NEW YORK, June 24, 2026, 17:05 (EDT)
- Transocean shares dropped 4.5% to $5.04 with crude sliding.
- Backlog got a boost from new contract wins, but falling oil prices are putting pressure on offshore spending.
- The proposed Valaris deal is still front and center, as the U.S. antitrust review hasn’t wrapped up yet.
Transocean Ltd. shares dropped on Wednesday after oil prices tumbled, sending offshore drilling stocks lower. The slide took out demand for some energy service names, pressuring the sector.
Transocean shares ended 4.5% lower at $5.04 on the New York Stock Exchange. Trading volume topped 42 million shares. The stock moved between $5.02 and $5.28 for the session.

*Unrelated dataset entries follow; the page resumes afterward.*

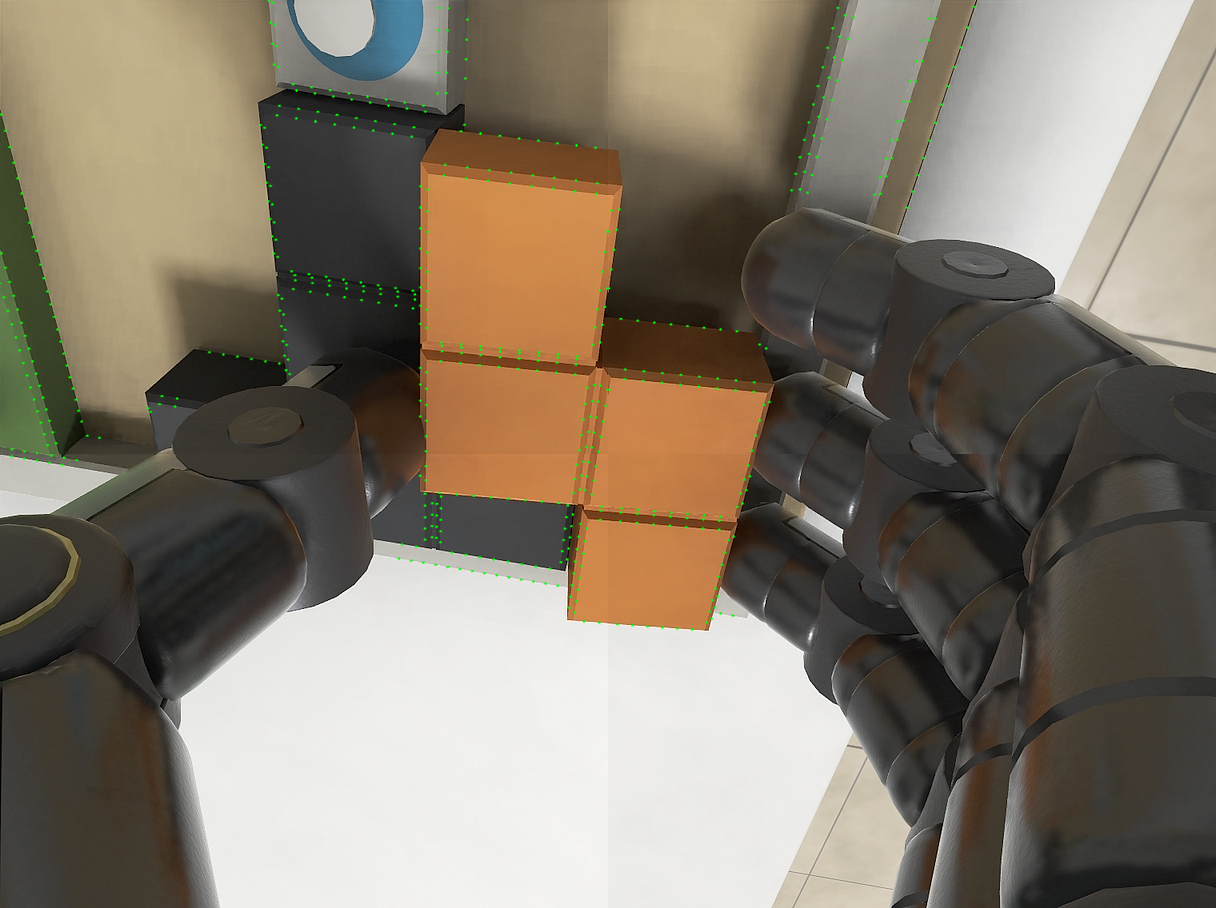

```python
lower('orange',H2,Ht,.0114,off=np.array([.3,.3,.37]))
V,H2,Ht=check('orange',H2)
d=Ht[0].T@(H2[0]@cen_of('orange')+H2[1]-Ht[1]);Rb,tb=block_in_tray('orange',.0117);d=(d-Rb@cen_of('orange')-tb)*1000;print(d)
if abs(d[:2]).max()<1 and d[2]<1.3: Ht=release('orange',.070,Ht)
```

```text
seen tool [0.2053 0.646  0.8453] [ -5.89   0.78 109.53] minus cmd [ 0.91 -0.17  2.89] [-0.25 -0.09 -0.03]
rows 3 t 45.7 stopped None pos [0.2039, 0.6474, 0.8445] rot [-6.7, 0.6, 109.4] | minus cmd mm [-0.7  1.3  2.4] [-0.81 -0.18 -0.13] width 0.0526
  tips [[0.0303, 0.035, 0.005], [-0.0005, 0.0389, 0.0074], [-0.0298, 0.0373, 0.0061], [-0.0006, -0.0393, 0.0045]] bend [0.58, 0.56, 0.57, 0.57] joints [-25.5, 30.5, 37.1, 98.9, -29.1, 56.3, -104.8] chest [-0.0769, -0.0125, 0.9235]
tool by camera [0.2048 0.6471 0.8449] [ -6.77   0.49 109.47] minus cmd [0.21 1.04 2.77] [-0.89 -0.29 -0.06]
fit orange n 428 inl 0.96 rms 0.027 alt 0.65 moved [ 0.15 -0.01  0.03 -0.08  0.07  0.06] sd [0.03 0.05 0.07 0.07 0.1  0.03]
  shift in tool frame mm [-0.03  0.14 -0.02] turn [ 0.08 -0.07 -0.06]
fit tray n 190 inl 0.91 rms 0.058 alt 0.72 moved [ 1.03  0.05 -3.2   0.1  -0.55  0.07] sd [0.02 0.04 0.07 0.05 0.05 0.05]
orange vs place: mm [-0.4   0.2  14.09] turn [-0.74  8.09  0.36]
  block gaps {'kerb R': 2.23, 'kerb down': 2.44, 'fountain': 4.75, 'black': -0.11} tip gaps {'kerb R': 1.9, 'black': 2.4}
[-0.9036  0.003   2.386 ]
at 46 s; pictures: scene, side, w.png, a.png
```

Brent crude fell $3.34 to $73.74 a barrel at the close. U.S. West Texas Intermediate dropped $2.87 to $70.34. Both benchmarks slid as supply concerns around the Strait of Hormuz receded. Tim Waterer, chief market analyst at KCM Trade, said Iranian output and exports could go up “weeks rather than months” if sanctions drop. Reuters
Transocean earns the bulk of its revenue leasing rigs to oil and gas companies. The company operates in both ultra-deepwater drilling, targeting very deep offshore sites, and harsh-environment drilling, which involves floating rigs meant for tough sea conditions.
Transocean’s latest update dropped last week, as the firm announced two harsh-environment semis had secured contracts totaling about $185 million in backlog. Backlog is contracted revenue that hasn’t been earned yet. The Transocean Norge picked up a five-well job in Norway with Harbour Energy, valued at around $149 million. The Transocean Equinox landed a two-well contract for Santos in Australia, worth roughly $36 million.
Transocean said its total backlog hit roughly $7.1 billion as of May 4, boosted by about $1.6 billion from five new fixtures. The company posted contract drilling revenue of $1.08 billion for the first quarter, with net income at $71 million. Adjusted EBITDA came in at $440 million. Adjusted EBITDA strips out interest, taxes, depreciation and amortization as well as some other items. CEO Keelan Adamson called it “early days of a multi-year upcycle.” Deepwater
Losses hit other drillers too. Valaris, the company Transocean said it will buy back in February, dropped 3.8%. Noble slipped 6.6%. Seadrill was down 5.2%.
Valaris is in talks for an all-stock deal worth around $5.8 billion. Transocean shareholders would hold about 53% of the merged company, leaving Valaris holders with the rest. Adamson said back in February the move would “accelerate debt reduction,” and leverage should land near 1.5 times within two years of closing. Deepwater
Still, the risks here are clear. Falling oil prices can hit spending on exploration before any new rig contracts are set. The Valaris deal faces delays too. Transocean and Valaris got a U.S. Justice Department “Second Request” for more antitrust files on May 4. The waiting period goes to 30 days after both firms comply, unless regulators extend it or close the review early.